The Swiss sportswear brand forecast at least 23 percent sales growth in 2026 and an increase in its annual profit margin.
A sign for On Running's brick-and-mortar store.
On just hired Frank Sluis as the company's new CFO. (Shutterstock)

On Holding CEO Martin Hoffmann expects a possible boost from lower US tariff rates after the Supreme Court struck down the government’s emergency levies, even as the fast-growing Swiss sportswear brand offered a cautious sales outlook for the year on Tuesday.

Shares fell nearly 12 percent in early trading after On forecast at least 23 percent annual sales growth ​on a ⁠constant-currency basis, moderating from 30 percent in 2025, but still ahead of larger rivals Nike and ⁠Adidas.

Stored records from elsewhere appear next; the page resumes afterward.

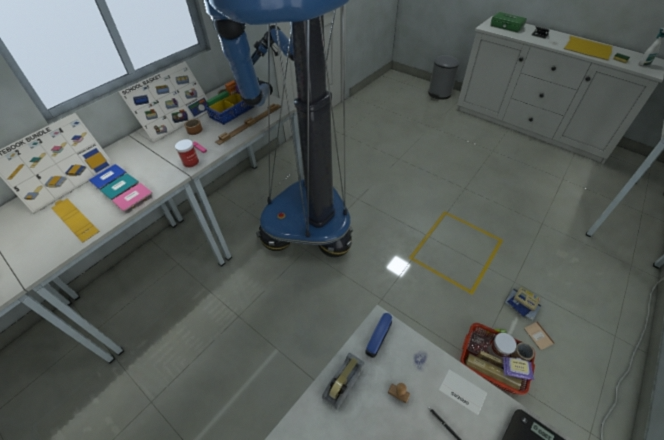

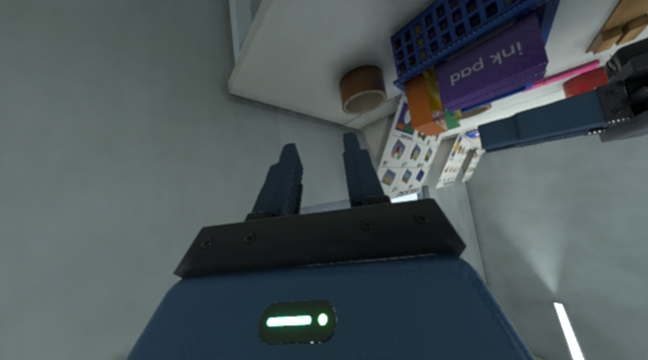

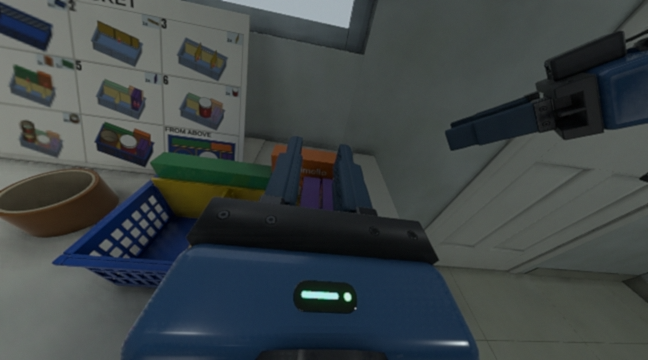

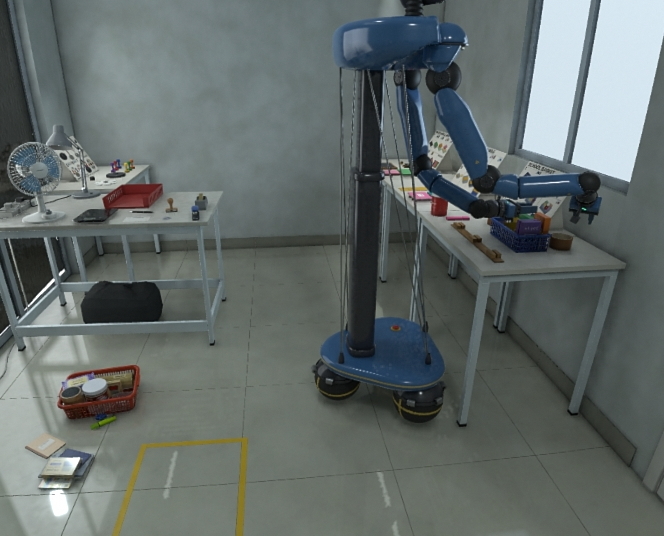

The company expects its annual gross margin to rise to at least 63 percent, up from 62.8 percent in 2025, with the outlook not yet reflecting any benefit from lower tariffs.

The US, ​On’s biggest market, began collecting a temporary 10 percent blanket tariff on imports last week, with the administration planning to lift it to 15 percent. Even at that level, the rate ​would be well below the additional 20 percent duty imposed last year on countries ⁠such as Vietnam and Indonesia, where On sources much of its production.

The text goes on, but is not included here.